Especial Trabalho Temporário: oportunidade em tempos de desafios

Você sabia que o trabalhador temporário recebe o mesmo salário de um empregado permanente, tem direitos trabalhistas como fundo de garantia, 13º e férias proporcionais e contribui para aposentadoria? Essas e outras informações constam dessa matéria especial, que trata do trabalhador contratado por meio de uma agência para suprir, por um período máximo de 180 dias, prorrogável por mais 90, uma demanda complementar ou substituir pessoal de uma empresa.

Essa modalidade de contratação é bastante utilizada em demandas sazonais no comércio, como Páscoa, Dia das Mães, Dia dos Namorados, Dia das Crianças, Black Friday e Natal.
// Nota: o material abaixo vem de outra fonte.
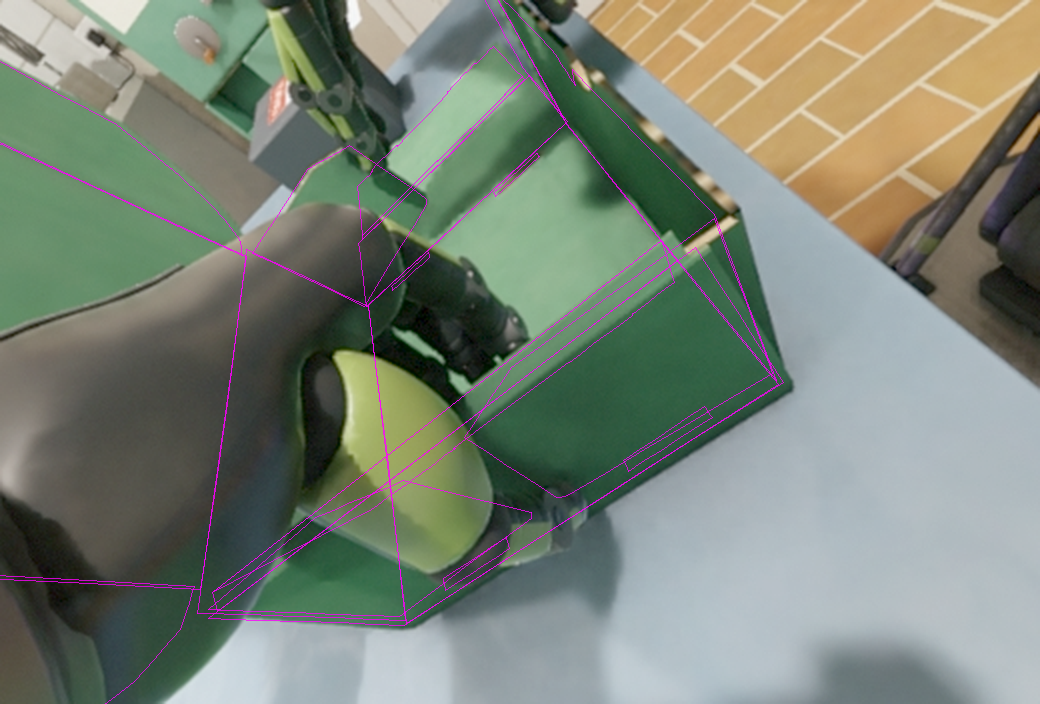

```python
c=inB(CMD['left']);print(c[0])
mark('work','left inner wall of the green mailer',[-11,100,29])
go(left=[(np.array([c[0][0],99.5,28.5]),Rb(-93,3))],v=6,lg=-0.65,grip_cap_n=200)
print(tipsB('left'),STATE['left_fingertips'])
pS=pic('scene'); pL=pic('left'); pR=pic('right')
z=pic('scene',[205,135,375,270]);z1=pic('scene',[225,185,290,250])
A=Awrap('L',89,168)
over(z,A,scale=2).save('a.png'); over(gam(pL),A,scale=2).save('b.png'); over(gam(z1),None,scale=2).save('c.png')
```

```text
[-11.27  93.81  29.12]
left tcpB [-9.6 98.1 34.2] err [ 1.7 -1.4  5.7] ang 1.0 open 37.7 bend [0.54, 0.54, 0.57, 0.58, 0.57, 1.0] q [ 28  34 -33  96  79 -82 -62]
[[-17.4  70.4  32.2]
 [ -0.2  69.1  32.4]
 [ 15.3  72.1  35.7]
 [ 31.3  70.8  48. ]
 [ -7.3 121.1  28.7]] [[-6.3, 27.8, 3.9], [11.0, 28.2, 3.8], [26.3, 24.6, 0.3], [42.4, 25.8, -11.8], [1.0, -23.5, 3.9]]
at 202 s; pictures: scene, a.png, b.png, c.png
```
Em 2020, o interesse em contratar trabalhadores temporários teve mais uma motivação: as circunstâncias excepcionais decorrentes da pandemia da Covid-19.
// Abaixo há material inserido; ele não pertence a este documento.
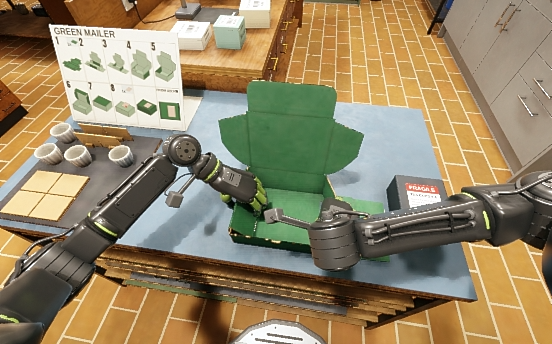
O que é trabalho temporário?

Segundo a legislação, o trabalho temporário é prestado por pessoa física, contratada por uma empresa de trabalho temporário, que a coloca à disposição de uma empresa tomadora de serviços ou cliente, para atender à necessidade de substituição transitória de pessoal permanente ou à demanda complementar de serviços.

Instituído no Brasil pela Lei 6.019/1974, o trabalho temporário foi regulamentado pelo Decreto 10.060/2019, que alterou algumas regras, como o prazo do contrato, que era de três meses e passou a ser de 180 dias. O decreto também deixou claro que a necessidade contínua ou permanente ou a decorrente de abertura de filiais não é considerada demanda complementar.

Agências

As empresas de mão de obra temporária, ou agências, são registradas no Ministério da Economia. Elas são responsáveis por selecionar e fornecer empregados a um tomador de serviços que precisa contratar alguém por um período curto. Isso é feito por meio de um contrato civil de prestação de serviço entre agência e empresa, com regras estabelecidas nos artigos 9º da Lei 6.019/1974 e 32 do Decreto 10.060/2019.
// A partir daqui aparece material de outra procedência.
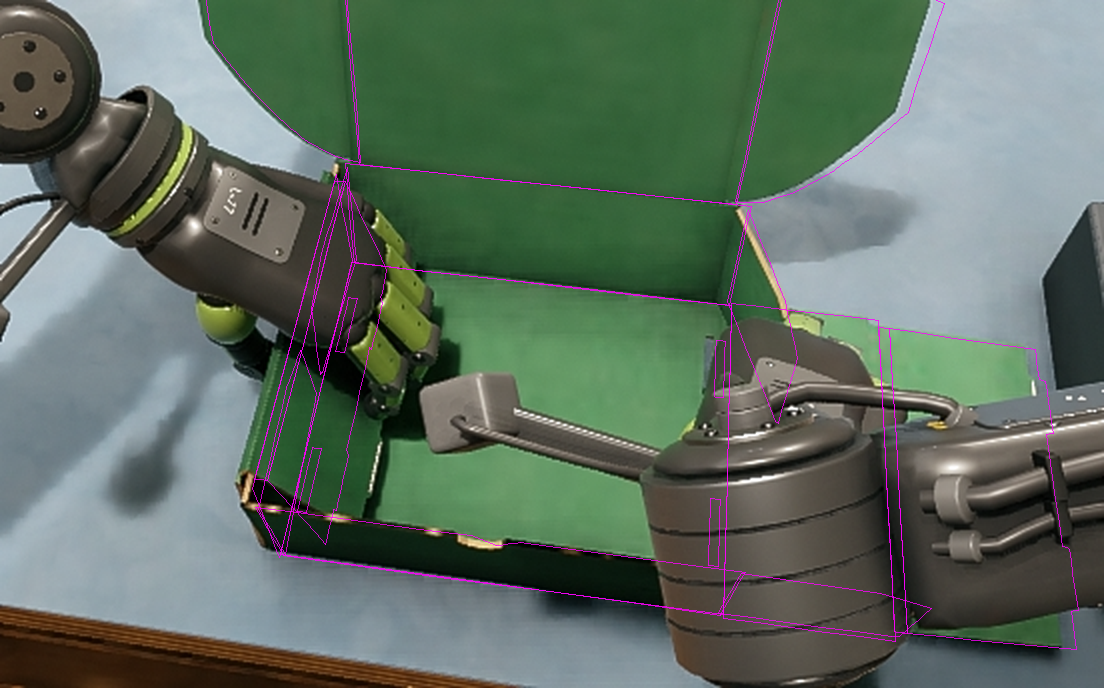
Compete à agência remunerar e assistir os trabalhadores temporários em relação a seus direitos. Ela é obrigada a anotar, na Carteira de Trabalho e Previdência Social ou em meio eletrônico que a substitua, a condição de trabalhador temporário. Também tem de apresentar ao agente da fiscalização o contrato de trabalho, a comprovação do recolhimento das contribuições previdenciárias e os demais documentos comprobatórios do cumprimento das obrigações estabelecidas no Decreto 10.060/19.

A agência é proibida de contratar estrangeiro com visto provisório de permanência no país e de cobrar do trabalhador temporário qualquer importância, mesmo a título de mediação de mão de obra. Essa infração importa o cancelamento do registro de funcionamento, além de possíveis sanções administrativas e penais.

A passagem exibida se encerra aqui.